How a New Tax on Crypto and Other High-Carbon Industries Could Fund Climate Action

A new report by the Global Solidarity Levies taskforce proposes a novel solution to fund climate action: taxing high-carbon industries, including cryptocurrency mining.

The publication was prepared in time for the COP29, the international meeting between world leaders to discuss what their countries can do as the climate crisis intensifies.

This innovative approach is part of a broader effort to find $1 trillion to finance climate action, and a crypto tax has emerged as one that could range a big chunk of the amount.

Other proposed levies include taxes on plastic production, frequent flyer programs, and luxury goods.

The rise of crypto

2024 has been an excellent year for cryptocurrency values. Already in popular use in everything from crypto-friendly flight providers to crypto casinos, virtual coins enjoyed another boom following the re-election of Donald Trump, a known crypto enthusiast who has promised to resist regulation.

Already most experts predict Bitcoin to break the $100,000 barrier in 2025 with possible further increases in store.

Yet for all of crypto’s success, there has also been an enormous push back from powerful nations like China.

The Chinese government has been particularly aggressive in its attempts to regulate cryptocurrency, banning initial coin offerings (ICOs) and shutting down cryptocurrency exchanges in recent years.

The European Union, too, has also taken steps to regulate cryptocurrency, although their approaches have been less restrictive until now.

However, the COP29 saw a change in mindset indicated by many nations. The groundbreaking proposal, labeled a global “solidarity levy” on cryptocurrency aims to tap into the expanding crypto market to fund crucial climate action initiatives.
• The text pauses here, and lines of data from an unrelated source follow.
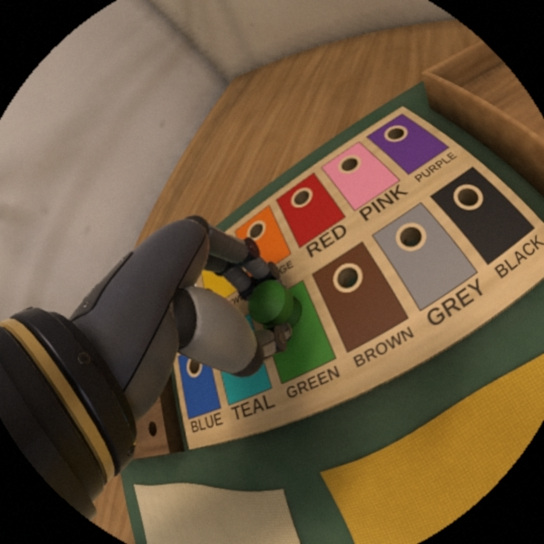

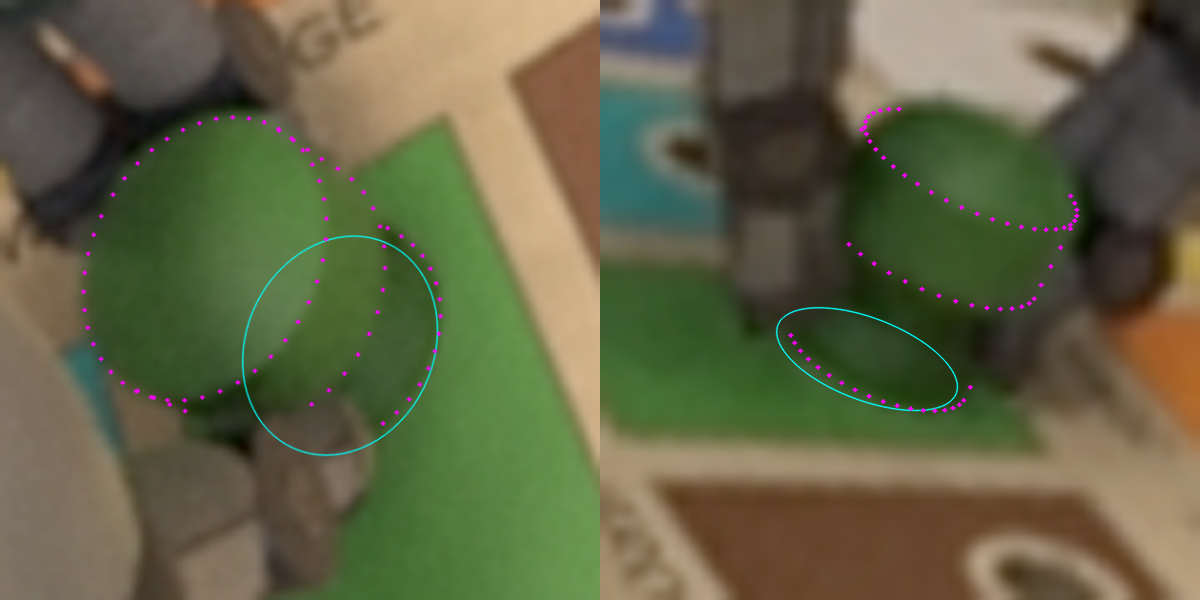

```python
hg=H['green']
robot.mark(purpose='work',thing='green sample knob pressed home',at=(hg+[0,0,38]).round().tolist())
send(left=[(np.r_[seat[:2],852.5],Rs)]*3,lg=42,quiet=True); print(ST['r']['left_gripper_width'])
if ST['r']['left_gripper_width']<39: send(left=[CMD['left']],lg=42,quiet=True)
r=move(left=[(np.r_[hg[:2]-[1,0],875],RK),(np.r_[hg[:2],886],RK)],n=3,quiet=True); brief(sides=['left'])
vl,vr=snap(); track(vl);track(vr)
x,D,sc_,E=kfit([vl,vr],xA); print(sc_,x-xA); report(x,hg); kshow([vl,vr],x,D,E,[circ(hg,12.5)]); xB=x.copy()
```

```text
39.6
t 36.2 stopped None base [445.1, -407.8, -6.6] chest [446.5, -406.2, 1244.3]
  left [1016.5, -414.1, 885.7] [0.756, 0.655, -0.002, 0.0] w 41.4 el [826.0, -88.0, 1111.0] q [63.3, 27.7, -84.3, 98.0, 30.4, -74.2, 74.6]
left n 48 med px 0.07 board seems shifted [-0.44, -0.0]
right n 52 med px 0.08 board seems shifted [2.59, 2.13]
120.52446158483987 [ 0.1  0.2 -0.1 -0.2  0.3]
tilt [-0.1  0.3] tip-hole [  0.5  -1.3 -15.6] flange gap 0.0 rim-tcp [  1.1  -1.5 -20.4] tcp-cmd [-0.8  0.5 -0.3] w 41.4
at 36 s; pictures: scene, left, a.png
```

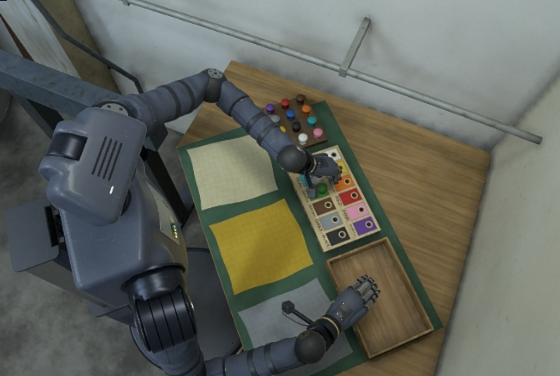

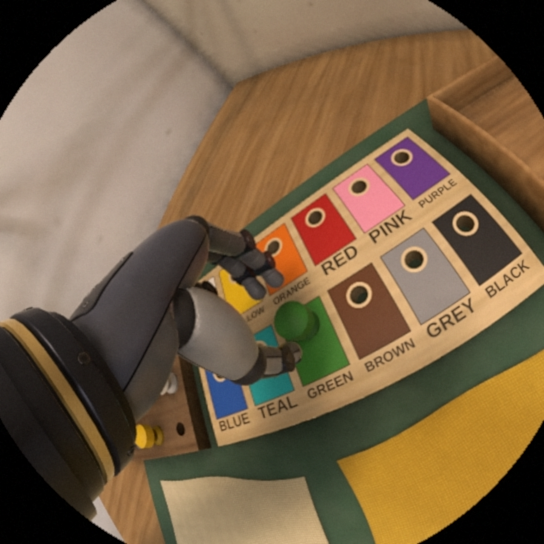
There were several reasons for this. First is the fact that many cryptocurrencies, particularly Bitcoin, rely on energy-intensive mining processes that contribute to greenhouse gas emissions.

Crypto is also seen as an untapped revenue source, following its explosive growth, yet it often operates outside traditional tax frameworks. A global levy would unlock significant revenue via this channel.

Raising these funds, leaders say, would be an act of global solidarity and would direct funds toward climate adaptation and mitigation efforts in vulnerable countries.

How the levy would work

So how would such a crypto tariff work?

Well, the specifics of the levy are still being debated, but potential mechanisms could include:

  • A transaction tax, which would be a small percentage of every crypto transaction.
  • A mining tax on the energy consumed by mining operations.
  • A capital gains tax on profits from crypto trading.

The above are all intriguing proposals, but there will be some big challenges along the way.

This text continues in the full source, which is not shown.